The authors created lines of inbred beetles and compared their lifespans to normal, outbred beetles. They found that males did suffer less than females from lifespan reduction as a result of inbreeding, in accordance with the unguarded-X theory. However, they also noted a significant shift towards an altogether longer male lifespan following inbreeding compared with outbred males, a pattern that the theory cannot satisfactorily account for.
According to Bilde, “No model based on asymmetrical inheritance can explain increased male lifespan in response to inbreeding”. The authors’ results are, however, compatible with sex-specific lifespan selection based on reproductive strategies.
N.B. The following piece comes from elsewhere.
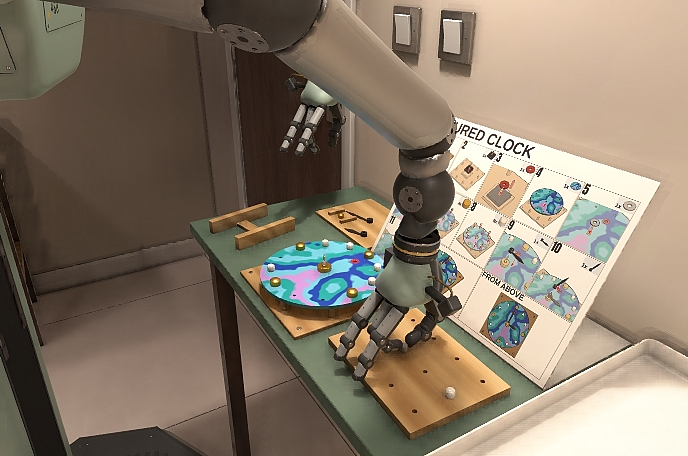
This theory holds that males and females have different routes to maximal reproductive success and, therefore, the relationship between lifespan and fitness can differ among the sexes. For example, males can benefit from intense early investment in finding mates at the expense of a prolonged lifespan, while females need to invest more in each offspring and therefore benefit from a relatively longer lifespan. If inbred males are less likely to engage in normal energy-demanding male reproductive behaviours, the result would be both prolonged lifespan and reduced fitness. Females, who may optimize their reproductive output by conserving energy, might then be expected to experience a reduction in fitness and lifespan as a result of inbreeding, as shown here.
Bilde concludes, “Our results suggest that differences in lifespan among males and females may result from such sex-specific selection”.